Let $L$ be an $L^p$-space, $1<p<\infty$, associated with an arbitrary measure space $(X, \mathcal F, \mu)$. A semi-partition of $X$ is a finite disjoint collection of measurable sets with finite measures. Let $A$ be the set of all semi-partitions of $X$. We introduce a partial order into $A$ as $\alpha\leq \alpha'$ meaning that each set in $\alpha$ is a union of some sets in $\alpha'$, this makes $A$ a directed set.
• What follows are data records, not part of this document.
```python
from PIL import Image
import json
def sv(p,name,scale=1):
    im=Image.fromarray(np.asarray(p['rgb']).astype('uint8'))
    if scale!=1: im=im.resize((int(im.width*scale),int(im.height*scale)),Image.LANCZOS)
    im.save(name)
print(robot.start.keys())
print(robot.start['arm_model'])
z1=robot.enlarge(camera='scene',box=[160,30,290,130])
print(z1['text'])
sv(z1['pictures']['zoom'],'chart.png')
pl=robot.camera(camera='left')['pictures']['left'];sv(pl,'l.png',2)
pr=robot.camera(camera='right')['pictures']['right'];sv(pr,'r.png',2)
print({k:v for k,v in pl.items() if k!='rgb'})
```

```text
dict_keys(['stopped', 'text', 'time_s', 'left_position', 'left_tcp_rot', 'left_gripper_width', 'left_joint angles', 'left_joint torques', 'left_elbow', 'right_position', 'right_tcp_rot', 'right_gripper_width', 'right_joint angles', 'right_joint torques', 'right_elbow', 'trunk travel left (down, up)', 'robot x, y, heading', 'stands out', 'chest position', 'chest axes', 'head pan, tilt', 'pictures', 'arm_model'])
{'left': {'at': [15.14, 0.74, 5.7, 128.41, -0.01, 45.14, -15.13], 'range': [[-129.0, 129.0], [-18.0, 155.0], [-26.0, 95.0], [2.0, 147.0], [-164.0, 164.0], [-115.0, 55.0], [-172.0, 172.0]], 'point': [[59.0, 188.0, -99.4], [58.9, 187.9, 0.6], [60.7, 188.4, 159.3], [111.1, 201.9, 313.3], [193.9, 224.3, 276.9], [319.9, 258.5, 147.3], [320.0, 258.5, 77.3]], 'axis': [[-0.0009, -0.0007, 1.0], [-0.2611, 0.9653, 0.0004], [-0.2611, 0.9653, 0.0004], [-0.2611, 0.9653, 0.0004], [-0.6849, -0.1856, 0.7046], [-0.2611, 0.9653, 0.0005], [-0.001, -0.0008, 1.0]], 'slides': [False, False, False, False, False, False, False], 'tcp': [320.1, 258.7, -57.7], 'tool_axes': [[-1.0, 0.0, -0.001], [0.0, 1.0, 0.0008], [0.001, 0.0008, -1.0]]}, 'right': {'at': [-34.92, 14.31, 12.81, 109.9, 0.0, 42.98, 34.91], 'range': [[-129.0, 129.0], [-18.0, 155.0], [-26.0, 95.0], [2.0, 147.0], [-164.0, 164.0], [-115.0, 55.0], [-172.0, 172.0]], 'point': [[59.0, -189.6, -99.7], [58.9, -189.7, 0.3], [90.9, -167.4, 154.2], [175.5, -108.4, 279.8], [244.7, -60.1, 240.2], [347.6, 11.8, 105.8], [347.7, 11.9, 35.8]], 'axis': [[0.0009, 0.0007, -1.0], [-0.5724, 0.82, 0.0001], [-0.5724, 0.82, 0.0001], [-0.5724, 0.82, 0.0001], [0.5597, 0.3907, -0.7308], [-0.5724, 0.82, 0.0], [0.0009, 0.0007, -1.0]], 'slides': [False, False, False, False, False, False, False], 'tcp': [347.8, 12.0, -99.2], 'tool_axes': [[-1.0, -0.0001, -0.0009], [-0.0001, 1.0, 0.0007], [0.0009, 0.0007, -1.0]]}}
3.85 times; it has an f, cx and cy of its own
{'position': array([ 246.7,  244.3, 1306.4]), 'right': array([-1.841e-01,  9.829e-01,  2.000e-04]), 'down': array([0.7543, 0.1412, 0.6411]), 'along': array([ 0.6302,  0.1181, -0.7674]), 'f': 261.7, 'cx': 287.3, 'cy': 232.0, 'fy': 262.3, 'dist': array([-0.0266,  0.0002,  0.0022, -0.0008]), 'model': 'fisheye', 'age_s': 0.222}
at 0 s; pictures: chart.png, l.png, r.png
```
Let $E_\alpha:L\to L$ be the conditional expectation operator with respect to the semi-partition $\alpha$, mapping functions to their average values on the sets of $\alpha$ and to zero outside of these sets. We have that for fixed $f\in L$, the net $\{E_\alpha f\}$ converges to $f$. Let $L_\alpha$ be the range of $E_\alpha$ (this is a finite dimensional $L^p$-space). Let $\mathcal U$ be an ultrafilter on $A$ containing all sets $\{\alpha\in A: \alpha\geq\alpha_0\}$ for arbitrary $\alpha_0\in A$.
I would like to know if the ultraproduct $W$ of the $L_\alpha$ with respect to $\mathcal U$ is isometric isomorphic to $L$ itself. If $A$ contains a largest element this is true of course, but my intuition says it should be also true otherwise.
Here is what I have tried:
Let $\phi: L\to W, f\mapsto (E_\alpha f)_\mathcal U$, where $(x_\alpha)_\mathcal U$ denotes the equivalence class of $(x_\alpha)_{\alpha\in A}$ with respect to $\mathcal U$.
The mapping is isometric: $\|(E_\alpha f)_\mathcal U\| = \lim_\mathcal U\|E_\alpha f\|$. Since $\|E_\alpha f\|$ net-converges to $\|f\|$ this is also true for the ultrafilter limit due to the property we demanded of our ultrafilter.
I have problems with the surjectivity. Let $(f_\alpha)_\mathcal U\in W$ be arbitrary. My idea was to define a functional on $\varphi$ on $L^q(X)$ via $\varphi(g) = \lim_\mathcal U\int_{L_\alpha}(E_\alpha g)f_\alpha$. The limit exists because $\int_{L_\alpha}(E_\alpha g)f_\alpha$ is bounded. This also shows that $\varphi$ is bounded, hence there is $f\in L$ which induces $\varphi$. I think that we should have $(E_\alpha f)_\mathcal U = (f_\alpha)_\mathcal U$, but I can't show that $\lim_\mathcal U\|E_\alpha f-f_\alpha\| = 0$. If $(f_\alpha)_\mathcal U$ is already of the form $(E_\alpha f)_\mathcal U$ then this construction with the functional indeed gives back $f$, but in the general case I don't see it. Can anybody help me?
I think that the answer is NO since an ultraproduct of $L^p$-spaces $L^p(\Omega_i)$ is an $L^p$-space on a measure space $\Omega^{\mathcal{U}}$ and such a measure space is a "bigger" measure space and generally no $\sigma$-finite even if the $\Omega_i$'s are $\sigma$-finite.